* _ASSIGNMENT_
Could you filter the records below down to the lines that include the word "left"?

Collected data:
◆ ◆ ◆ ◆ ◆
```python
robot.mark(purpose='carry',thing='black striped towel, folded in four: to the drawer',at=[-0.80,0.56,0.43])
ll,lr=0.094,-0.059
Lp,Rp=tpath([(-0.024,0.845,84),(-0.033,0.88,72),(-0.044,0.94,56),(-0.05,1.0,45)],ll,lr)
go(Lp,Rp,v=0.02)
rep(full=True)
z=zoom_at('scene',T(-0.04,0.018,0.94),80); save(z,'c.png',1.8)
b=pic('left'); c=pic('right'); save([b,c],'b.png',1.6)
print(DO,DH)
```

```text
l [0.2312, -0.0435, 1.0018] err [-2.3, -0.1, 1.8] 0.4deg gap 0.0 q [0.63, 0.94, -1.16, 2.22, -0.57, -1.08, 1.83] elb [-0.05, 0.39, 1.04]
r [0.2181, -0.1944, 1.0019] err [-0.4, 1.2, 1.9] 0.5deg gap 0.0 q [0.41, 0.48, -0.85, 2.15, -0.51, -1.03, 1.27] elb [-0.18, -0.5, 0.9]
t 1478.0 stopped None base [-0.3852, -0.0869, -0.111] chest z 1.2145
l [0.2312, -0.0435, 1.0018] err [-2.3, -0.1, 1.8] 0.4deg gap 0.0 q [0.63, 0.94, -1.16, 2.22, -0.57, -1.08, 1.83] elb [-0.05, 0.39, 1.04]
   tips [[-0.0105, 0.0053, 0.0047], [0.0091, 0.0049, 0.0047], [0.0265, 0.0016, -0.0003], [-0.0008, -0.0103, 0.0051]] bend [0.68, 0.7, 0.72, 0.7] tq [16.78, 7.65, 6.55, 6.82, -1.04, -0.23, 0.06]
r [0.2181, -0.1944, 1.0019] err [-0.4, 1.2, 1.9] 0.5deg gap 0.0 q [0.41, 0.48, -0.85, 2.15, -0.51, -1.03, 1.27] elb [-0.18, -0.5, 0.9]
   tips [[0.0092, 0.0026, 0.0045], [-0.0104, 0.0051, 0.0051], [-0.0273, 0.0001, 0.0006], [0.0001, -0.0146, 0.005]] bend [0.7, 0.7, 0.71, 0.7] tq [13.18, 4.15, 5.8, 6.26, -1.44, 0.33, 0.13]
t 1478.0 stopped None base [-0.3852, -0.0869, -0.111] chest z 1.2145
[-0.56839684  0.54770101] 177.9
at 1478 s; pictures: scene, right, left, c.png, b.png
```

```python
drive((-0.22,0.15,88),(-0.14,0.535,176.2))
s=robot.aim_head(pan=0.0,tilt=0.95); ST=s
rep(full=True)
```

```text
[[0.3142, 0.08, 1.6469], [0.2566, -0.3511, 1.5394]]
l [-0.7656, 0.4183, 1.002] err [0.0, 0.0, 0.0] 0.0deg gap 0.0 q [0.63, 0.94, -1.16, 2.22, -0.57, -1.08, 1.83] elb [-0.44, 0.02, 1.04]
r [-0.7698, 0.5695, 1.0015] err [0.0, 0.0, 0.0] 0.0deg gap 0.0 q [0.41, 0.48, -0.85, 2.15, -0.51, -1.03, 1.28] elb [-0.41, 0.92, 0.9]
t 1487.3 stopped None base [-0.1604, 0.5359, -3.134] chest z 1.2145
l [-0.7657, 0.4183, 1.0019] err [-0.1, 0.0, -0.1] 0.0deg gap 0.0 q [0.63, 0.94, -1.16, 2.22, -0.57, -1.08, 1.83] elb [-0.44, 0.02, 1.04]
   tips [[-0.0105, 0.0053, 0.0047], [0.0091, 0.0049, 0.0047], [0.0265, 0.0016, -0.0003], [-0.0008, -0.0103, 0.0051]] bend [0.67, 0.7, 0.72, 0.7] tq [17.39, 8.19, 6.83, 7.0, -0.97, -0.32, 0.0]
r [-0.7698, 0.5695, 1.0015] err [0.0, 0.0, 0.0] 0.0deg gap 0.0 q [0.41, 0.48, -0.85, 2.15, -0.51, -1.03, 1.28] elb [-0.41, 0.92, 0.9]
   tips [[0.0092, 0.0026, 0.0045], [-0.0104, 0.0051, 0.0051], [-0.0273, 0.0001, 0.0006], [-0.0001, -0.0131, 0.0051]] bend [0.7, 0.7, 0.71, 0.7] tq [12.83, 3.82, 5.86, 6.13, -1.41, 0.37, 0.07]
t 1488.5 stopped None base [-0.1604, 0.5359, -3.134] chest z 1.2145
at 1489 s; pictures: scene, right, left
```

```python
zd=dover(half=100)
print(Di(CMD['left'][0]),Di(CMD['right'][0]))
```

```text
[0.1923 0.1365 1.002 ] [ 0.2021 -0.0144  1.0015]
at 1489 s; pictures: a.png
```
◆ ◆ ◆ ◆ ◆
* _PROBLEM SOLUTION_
b=pic('left'); c=pic('right'); save([b,c],'b.png',1.6)
at 1478 s; pictures: scene, right, left, c.png, b.png
at 1489 s; pictures: scene, right, left
print(Di(CMD['left'][0]),Di(CMD['right'][0]))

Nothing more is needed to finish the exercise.